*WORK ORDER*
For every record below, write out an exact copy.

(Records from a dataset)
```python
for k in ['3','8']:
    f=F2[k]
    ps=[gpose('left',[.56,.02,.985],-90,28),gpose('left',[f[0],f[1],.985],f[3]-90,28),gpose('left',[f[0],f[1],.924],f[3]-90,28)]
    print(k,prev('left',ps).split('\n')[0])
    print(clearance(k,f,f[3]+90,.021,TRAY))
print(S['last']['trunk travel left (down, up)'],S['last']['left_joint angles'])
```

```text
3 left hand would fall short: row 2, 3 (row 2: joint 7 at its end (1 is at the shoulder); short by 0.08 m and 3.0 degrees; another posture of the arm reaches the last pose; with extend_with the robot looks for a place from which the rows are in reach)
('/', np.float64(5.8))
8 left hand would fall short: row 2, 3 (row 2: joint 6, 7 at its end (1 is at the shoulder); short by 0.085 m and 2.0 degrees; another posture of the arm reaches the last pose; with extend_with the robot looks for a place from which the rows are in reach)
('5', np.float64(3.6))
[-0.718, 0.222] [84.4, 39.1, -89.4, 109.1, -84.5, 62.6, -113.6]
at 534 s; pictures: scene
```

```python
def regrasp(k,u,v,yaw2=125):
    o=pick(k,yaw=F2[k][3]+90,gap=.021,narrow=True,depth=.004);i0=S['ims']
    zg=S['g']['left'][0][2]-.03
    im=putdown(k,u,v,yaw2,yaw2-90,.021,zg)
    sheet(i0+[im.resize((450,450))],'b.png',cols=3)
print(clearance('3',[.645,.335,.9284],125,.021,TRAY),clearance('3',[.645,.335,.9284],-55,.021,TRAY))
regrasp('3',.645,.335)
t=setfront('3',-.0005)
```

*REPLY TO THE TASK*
```python
for k in ['3','8']:
    f=F2[k]
    ps=[gpose('left',[.56,.02,.985],-90,28),gpose('left',[f[0],f[1],.985],f[3]-90,28),gpose('left',[f[0],f[1],.924],f[3]-90,28)]
    print(k,prev('left',ps).split('\n')[0])
    print(clearance(k,f,f[3]+90,.021,TRAY))
print(S['last']['trunk travel left (down, up)'],S['last']['left_joint angles'])
```

```text
3 left hand would fall short: row 2, 3 (row 2: joint 7 at its end (1 is at the shoulder); short by 0.08 m and 3.0 degrees; another posture of the arm reaches the last pose; with extend_with the robot looks for a place from which the rows are in reach)
('/', np.float64(5.8))
8 left hand would fall short: row 2, 3 (row 2: joint 6, 7 at its end (1 is at the shoulder); short by 0.085 m and 2.0 degrees; another posture of the arm reaches the last pose; with extend_with the robot looks for a place from which the rows are in reach)
('5', np.float64(3.6))
[-0.718, 0.222] [84.4, 39.1, -89.4, 109.1, -84.5, 62.6, -113.6]
at 534 s; pictures: scene
```

```python
def regrasp(k,u,v,yaw2=125):
    o=pick(k,yaw=F2[k][3]+90,gap=.021,narrow=True,depth=.004);i0=S['ims']
    zg=S['g']['left'][0][2]-.03
    im=putdown(k,u,v,yaw2,yaw2-90,.021,zg)
    sheet(i0+[im.resize((450,450))],'b.png',cols=3)
print(clearance('3',[.645,.335,.9284],125,.021,TRAY),clearance('3',[.645,.335,.9284],-55,.021,TRAY))
regrasp('3',.645,.335)
t=setfront('3',-.0005)
```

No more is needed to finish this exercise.